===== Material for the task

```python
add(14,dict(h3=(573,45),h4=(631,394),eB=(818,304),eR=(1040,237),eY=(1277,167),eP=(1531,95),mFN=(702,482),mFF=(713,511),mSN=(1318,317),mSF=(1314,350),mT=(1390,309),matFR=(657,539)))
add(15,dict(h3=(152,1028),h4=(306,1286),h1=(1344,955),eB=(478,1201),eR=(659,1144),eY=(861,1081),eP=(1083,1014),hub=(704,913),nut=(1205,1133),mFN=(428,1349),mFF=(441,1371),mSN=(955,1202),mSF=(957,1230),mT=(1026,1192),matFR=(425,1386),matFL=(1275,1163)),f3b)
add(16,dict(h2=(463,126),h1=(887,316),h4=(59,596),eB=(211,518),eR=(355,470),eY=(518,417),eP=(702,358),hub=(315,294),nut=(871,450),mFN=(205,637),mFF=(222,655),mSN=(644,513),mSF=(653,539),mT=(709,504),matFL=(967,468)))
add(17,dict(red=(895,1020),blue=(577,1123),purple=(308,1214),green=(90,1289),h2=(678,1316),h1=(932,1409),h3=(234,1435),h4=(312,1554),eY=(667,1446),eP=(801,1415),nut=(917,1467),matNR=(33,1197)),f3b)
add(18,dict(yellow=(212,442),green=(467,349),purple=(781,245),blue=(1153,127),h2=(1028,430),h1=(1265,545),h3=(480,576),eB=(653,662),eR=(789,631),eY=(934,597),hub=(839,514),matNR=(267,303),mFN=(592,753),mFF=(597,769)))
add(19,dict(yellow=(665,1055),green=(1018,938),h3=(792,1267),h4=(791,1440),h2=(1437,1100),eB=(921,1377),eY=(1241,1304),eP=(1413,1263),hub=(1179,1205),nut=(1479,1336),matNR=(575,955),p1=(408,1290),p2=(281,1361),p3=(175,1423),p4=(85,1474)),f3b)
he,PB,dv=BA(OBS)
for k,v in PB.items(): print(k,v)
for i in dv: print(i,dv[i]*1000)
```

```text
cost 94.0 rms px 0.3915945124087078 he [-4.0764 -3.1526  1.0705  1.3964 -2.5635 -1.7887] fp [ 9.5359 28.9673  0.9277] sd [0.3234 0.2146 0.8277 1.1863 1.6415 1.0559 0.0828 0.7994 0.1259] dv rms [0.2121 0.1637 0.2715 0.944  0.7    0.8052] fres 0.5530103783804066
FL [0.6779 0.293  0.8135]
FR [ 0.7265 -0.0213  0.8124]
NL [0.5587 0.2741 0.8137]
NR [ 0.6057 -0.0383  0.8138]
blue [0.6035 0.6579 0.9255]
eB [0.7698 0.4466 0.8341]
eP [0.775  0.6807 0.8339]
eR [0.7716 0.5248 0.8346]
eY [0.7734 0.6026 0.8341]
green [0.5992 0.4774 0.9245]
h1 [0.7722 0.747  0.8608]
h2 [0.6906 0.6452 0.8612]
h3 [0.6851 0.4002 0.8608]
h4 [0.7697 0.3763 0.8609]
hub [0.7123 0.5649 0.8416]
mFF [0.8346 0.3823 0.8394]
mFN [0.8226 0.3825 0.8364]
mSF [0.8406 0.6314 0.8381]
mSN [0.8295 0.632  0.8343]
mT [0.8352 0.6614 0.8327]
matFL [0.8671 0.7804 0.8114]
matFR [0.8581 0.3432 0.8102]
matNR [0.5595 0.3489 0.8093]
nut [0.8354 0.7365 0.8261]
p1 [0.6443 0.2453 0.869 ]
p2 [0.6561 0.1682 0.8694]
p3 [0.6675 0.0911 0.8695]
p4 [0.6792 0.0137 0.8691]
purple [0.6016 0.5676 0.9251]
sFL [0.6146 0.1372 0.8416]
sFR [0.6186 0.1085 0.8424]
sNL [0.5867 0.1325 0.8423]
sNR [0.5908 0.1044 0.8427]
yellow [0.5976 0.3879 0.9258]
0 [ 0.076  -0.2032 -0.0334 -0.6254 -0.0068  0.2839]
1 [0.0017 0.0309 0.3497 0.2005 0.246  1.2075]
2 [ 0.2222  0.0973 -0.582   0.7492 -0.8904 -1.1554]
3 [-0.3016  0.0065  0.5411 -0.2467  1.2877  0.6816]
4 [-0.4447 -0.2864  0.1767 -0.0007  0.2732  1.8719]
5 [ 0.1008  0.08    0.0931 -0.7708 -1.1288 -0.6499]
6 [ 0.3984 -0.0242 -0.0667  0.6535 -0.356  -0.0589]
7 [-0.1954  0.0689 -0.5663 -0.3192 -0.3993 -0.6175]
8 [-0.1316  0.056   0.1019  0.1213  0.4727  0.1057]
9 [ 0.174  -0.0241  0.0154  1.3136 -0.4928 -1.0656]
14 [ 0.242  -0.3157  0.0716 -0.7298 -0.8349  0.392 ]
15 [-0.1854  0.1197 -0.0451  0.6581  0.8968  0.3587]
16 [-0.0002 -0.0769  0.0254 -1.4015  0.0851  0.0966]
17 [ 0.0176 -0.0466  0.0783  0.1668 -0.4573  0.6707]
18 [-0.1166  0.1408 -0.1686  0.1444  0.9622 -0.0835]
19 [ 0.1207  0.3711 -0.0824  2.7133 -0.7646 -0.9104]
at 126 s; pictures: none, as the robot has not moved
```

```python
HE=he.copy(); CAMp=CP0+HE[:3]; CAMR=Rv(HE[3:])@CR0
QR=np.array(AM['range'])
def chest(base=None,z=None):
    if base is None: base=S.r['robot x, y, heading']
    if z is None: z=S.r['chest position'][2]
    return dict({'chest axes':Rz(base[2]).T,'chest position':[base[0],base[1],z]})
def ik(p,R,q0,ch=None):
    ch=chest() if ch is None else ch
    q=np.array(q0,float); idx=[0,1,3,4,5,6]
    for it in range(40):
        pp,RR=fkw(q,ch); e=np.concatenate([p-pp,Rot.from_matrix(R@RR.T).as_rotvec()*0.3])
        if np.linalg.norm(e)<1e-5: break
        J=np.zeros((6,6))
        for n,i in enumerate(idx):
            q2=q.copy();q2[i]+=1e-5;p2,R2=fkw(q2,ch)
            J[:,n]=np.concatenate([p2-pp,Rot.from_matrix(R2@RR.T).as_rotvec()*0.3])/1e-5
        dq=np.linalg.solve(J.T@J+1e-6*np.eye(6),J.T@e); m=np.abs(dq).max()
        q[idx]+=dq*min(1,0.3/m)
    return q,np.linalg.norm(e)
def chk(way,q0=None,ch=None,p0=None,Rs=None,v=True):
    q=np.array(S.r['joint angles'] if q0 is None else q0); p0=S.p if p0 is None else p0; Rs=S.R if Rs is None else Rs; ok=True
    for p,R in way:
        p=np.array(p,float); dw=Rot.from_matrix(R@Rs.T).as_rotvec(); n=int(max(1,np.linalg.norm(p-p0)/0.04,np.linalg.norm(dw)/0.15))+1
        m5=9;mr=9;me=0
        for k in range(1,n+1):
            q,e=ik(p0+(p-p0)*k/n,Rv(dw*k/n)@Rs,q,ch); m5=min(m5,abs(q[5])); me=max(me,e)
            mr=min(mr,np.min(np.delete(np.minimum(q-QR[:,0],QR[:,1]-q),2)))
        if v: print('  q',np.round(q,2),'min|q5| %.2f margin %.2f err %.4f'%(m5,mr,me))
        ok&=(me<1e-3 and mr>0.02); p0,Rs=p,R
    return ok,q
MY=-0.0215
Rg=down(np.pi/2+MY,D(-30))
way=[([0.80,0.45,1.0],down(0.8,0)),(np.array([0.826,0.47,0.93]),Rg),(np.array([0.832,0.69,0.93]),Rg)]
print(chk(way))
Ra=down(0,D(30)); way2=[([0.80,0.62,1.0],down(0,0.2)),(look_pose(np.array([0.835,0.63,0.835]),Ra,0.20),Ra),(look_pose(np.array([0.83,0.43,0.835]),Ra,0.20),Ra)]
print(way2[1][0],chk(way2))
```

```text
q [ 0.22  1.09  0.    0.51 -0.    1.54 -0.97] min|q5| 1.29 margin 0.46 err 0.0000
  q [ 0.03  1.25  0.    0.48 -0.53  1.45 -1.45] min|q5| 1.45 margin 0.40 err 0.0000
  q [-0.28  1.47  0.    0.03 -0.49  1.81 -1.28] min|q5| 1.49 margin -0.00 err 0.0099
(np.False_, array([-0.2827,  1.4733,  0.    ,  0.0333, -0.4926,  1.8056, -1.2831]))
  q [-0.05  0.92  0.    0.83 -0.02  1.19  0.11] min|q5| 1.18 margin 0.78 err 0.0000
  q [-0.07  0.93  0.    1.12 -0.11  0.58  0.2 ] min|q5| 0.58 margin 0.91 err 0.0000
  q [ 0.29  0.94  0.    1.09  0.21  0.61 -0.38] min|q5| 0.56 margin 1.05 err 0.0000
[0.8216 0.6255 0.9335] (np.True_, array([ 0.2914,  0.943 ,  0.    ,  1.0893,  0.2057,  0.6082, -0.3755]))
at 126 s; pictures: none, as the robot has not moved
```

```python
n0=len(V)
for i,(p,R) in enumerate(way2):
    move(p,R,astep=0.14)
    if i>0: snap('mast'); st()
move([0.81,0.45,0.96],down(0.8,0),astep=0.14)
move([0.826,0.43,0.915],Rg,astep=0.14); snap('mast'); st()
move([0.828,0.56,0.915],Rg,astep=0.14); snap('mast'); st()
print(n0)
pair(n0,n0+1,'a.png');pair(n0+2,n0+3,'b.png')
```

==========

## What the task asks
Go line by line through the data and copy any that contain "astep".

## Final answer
    move(p,R,astep=0.14)
move([0.81,0.45,0.96],down(0.8,0),astep=0.14)
move([0.826,0.43,0.915],Rg,astep=0.14); snap('mast'); st()
move([0.828,0.56,0.915],Rg,astep=0.14); snap('mast'); st()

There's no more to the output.